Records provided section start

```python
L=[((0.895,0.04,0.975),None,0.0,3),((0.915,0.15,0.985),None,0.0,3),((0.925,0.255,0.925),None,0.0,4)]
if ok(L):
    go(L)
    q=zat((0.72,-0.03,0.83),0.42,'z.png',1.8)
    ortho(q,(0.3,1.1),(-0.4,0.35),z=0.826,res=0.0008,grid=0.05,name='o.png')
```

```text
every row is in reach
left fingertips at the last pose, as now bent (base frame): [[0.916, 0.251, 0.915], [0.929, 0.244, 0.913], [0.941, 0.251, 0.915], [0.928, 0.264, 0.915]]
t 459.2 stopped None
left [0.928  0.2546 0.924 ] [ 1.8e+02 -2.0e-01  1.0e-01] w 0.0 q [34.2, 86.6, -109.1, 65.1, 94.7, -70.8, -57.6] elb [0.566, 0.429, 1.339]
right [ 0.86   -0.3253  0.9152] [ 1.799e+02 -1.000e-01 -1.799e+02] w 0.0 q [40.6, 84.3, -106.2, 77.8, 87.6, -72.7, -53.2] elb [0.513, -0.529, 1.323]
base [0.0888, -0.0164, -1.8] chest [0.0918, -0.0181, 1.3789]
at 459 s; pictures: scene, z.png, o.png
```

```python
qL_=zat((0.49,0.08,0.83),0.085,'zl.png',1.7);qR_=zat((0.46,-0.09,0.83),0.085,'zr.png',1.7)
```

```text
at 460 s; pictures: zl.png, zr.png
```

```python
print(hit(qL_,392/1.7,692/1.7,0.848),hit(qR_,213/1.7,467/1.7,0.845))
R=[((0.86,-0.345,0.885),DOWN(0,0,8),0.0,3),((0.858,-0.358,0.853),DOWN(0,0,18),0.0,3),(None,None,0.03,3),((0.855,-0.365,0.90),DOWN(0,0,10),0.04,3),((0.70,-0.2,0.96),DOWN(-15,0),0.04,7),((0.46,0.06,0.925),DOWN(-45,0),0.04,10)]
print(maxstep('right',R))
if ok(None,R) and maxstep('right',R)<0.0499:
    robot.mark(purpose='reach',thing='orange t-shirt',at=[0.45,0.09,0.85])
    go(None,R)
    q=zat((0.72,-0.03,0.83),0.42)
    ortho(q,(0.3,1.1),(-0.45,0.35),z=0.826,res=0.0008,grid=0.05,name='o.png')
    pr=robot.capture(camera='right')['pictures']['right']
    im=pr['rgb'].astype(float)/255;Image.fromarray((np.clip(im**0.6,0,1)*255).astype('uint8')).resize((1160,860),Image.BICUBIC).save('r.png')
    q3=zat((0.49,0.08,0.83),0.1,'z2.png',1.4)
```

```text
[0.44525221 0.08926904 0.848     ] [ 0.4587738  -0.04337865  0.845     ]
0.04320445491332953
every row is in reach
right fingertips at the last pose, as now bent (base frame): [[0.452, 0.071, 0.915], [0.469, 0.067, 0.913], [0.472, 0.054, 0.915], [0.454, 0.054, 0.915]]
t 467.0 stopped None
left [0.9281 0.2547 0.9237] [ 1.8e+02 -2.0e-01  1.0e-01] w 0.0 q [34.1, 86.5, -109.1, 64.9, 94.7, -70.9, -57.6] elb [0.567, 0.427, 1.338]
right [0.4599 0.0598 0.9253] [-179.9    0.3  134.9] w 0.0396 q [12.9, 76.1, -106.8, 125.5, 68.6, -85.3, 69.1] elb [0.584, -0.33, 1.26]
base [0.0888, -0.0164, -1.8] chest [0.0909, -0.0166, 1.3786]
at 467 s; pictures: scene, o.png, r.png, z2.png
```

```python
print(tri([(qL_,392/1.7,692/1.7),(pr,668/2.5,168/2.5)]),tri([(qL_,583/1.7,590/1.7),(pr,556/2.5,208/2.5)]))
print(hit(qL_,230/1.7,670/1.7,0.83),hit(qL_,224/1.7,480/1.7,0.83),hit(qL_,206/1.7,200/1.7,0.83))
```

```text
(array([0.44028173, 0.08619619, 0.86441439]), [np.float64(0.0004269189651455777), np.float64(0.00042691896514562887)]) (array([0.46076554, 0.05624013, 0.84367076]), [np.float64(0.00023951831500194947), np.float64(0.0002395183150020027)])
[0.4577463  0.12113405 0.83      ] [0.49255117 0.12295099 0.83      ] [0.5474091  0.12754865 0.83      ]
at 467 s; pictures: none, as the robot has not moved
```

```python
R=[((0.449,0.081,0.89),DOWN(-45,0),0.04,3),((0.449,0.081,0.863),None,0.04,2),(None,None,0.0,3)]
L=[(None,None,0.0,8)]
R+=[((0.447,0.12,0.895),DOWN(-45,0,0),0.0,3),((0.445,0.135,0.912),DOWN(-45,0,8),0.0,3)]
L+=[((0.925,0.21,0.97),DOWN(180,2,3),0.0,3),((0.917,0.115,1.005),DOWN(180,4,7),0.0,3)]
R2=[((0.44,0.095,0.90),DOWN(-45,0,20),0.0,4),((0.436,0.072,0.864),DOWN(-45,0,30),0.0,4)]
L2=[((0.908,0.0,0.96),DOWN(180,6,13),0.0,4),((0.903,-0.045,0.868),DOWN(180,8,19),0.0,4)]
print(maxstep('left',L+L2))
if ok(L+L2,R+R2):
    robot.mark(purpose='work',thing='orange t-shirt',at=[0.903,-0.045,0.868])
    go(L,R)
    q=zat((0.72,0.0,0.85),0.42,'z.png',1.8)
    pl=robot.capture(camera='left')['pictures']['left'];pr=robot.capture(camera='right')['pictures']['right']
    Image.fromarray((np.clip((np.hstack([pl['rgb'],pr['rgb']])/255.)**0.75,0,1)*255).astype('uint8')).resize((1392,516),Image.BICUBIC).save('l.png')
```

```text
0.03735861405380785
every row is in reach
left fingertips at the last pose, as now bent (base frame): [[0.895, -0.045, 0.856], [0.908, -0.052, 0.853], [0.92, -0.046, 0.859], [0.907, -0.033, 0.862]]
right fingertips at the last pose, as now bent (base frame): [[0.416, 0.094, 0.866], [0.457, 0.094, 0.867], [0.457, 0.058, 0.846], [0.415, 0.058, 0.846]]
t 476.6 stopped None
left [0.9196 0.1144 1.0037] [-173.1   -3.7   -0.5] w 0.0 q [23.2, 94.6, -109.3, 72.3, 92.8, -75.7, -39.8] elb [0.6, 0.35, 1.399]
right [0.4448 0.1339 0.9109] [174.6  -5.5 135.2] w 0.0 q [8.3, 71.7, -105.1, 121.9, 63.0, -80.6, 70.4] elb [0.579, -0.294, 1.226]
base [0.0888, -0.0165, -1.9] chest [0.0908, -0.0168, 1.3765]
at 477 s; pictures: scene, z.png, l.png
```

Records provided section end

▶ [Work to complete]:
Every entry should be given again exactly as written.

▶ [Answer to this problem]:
```python
L=[((0.895,0.04,0.975),None,0.0,3),((0.915,0.15,0.985),None,0.0,3),((0.925,0.255,0.925),None,0.0,4)]
if ok(L):
    go(L)
    q=zat((0.72,-0.03,0.83),0.42,'z.png',1.8)
    ortho(q,(0.3,1.1),(-0.4,0.35),z=0.826,res=0.0008,grid=0.05,name='o.png')
```

```text
every row is in reach
left fingertips at the last pose, as now bent (base frame): [[0.916, 0.251, 0.915], [0.929, 0.244, 0.913], [0.941, 0.251, 0.915], [0.928, 0.264, 0.915]]
t 459.2 stopped None
left [0.928  0.2546 0.924 ] [ 1.8e+02 -2.0e-01  1.0e-01] w 0.0 q [34.2, 86.6, -109.1, 65.1, 94.7, -70.8, -57.6] elb [0.566, 0.429, 1.339]
right [ 0.86   -0.3253  0.9152] [ 1.799e+02 -1.000e-01 -1.799e+02] w 0.0 q [40.6, 84.3, -106.2, 77.8, 87.6, -72.7, -53.2] elb [0.513, -0.529, 1.323]
base [0.0888, -0.0164, -1.8] chest [0.0918, -0.0181, 1.3789]
at 459 s; pictures: scene, z.png, o.png
```

```python
qL_=zat((0.49,0.08,0.83),0.085,'zl.png',1.7);qR_=zat((0.46,-0.09,0.83),0.085,'zr.png',1.7)
```

```text
at 460 s; pictures: zl.png, zr.png
```

```python
print(hit(qL_,392/1.7,692/1.7,0.848),hit(qR_,213/1.7,467/1.7,0.845))
R=[((0.86,-0.345,0.885),DOWN(0,0,8),0.0,3),((0.858,-0.358,0.853),DOWN(0,0,18),0.0,3),(None,None,0.03,3),((0.855,-0.365,0.90),DOWN(0,0,10),0.04,3),((0.70,-0.2,0.96),DOWN(-15,0),0.04,7),((0.46,0.06,0.925),DOWN(-45,0),0.04,10)]
print(maxstep('right',R))
if ok(None,R) and maxstep('right',R)<0.0499:
    robot.mark(purpose='reach',thing='orange t-shirt',at=[0.45,0.09,0.85])
    go(None,R)
    q=zat((0.72,-0.03,0.83),0.42)
    ortho(q,(0.3,1.1),(-0.45,0.35),z=0.826,res=0.0008,grid=0.05,name='o.png')
    pr=robot.capture(camera='right')['pictures']['right']
    im=pr['rgb'].astype(float)/255;Image.fromarray((np.clip(im**0.6,0,1)*255).astype('uint8')).resize((1160,860),Image.BICUBIC).save('r.png')
    q3=zat((0.49,0.08,0.83),0.1,'z2.png',1.4)
```

```text
[0.44525221 0.08926904 0.848     ] [ 0.4587738  -0.04337865  0.845     ]
0.04320445491332953
every row is in reach
right fingertips at the last pose, as now bent (base frame): [[0.452, 0.071, 0.915], [0.469, 0.067, 0.913], [0.472, 0.054, 0.915], [0.454, 0.054, 0.915]]
t 467.0 stopped None
left [0.9281 0.2547 0.9237] [ 1.8e+02 -2.0e-01  1.0e-01] w 0.0 q [34.1, 86.5, -109.1, 64.9, 94.7, -70.9, -57.6] elb [0.567, 0.427, 1.338]
right [0.4599 0.0598 0.9253] [-179.9    0.3  134.9] w 0.0396 q [12.9, 76.1, -106.8, 125.5, 68.6, -85.3, 69.1] elb [0.584, -0.33, 1.26]
base [0.0888, -0.0164, -1.8] chest [0.0909, -0.0166, 1.3786]
at 467 s; pictures: scene, o.png, r.png, z2.png
```

```python
print(tri([(qL_,392/1.7,692/1.7),(pr,668/2.5,168/2.5)]),tri([(qL_,583/1.7,590/1.7),(pr,556/2.5,208/2.5)]))
print(hit(qL_,230/1.7,670/1.7,0.83),hit(qL_,224/1.7,480/1.7,0.83),hit(qL_,206/1.7,200/1.7,0.83))
```

```text
(array([0.44028173, 0.08619619, 0.86441439]), [np.float64(0.0004269189651455777), np.float64(0.00042691896514562887)]) (array([0.46076554, 0.05624013, 0.84367076]), [np.float64(0.00023951831500194947), np.float64(0.0002395183150020027)])
[0.4577463  0.12113405 0.83      ] [0.49255117 0.12295099 0.83      ] [0.5474091  0.12754865 0.83      ]
at 467 s; pictures: none, as the robot has not moved
```

```python
R=[((0.449,0.081,0.89),DOWN(-45,0),0.04,3),((0.449,0.081,0.863),None,0.04,2),(None,None,0.0,3)]
L=[(None,None,0.0,8)]
R+=[((0.447,0.12,0.895),DOWN(-45,0,0),0.0,3),((0.445,0.135,0.912),DOWN(-45,0,8),0.0,3)]
L+=[((0.925,0.21,0.97),DOWN(180,2,3),0.0,3),((0.917,0.115,1.005),DOWN(180,4,7),0.0,3)]
R2=[((0.44,0.095,0.90),DOWN(-45,0,20),0.0,4),((0.436,0.072,0.864),DOWN(-45,0,30),0.0,4)]
L2=[((0.908,0.0,0.96),DOWN(180,6,13),0.0,4),((0.903,-0.045,0.868),DOWN(180,8,19),0.0,4)]
print(maxstep('left',L+L2))
if ok(L+L2,R+R2):
    robot.mark(purpose='work',thing='orange t-shirt',at=[0.903,-0.045,0.868])
    go(L,R)
    q=zat((0.72,0.0,0.85),0.42,'z.png',1.8)
    pl=robot.capture(camera='left')['pictures']['left'];pr=robot.capture(camera='right')['pictures']['right']
    Image.fromarray((np.clip((np.hstack([pl['rgb'],pr['rgb']])/255.)**0.75,0,1)*255).astype('uint8')).resize((1392,516),Image.BICUBIC).save('l.png')
```

```text
0.03735861405380785
every row is in reach
left fingertips at the last pose, as now bent (base frame): [[0.895, -0.045, 0.856], [0.908, -0.052, 0.853], [0.92, -0.046, 0.859], [0.907, -0.033, 0.862]]
right fingertips at the last pose, as now bent (base frame): [[0.416, 0.094, 0.866], [0.457, 0.094, 0.867], [0.457, 0.058, 0.846], [0.415, 0.058, 0.846]]
t 476.6 stopped None
left [0.9196 0.1144 1.0037] [-173.1   -3.7   -0.5] w 0.0 q [23.2, 94.6, -109.3, 72.3, 92.8, -75.7, -39.8] elb [0.6, 0.35, 1.399]
right [0.4448 0.1339 0.9109] [174.6  -5.5 135.2] w 0.0 q [8.3, 71.7, -105.1, 121.9, 63.0, -80.6, 70.4] elb [0.579, -0.294, 1.226]
base [0.0888, -0.0165, -1.9] chest [0.0908, -0.0168, 1.3765]
at 477 s; pictures: scene, z.png, l.png
```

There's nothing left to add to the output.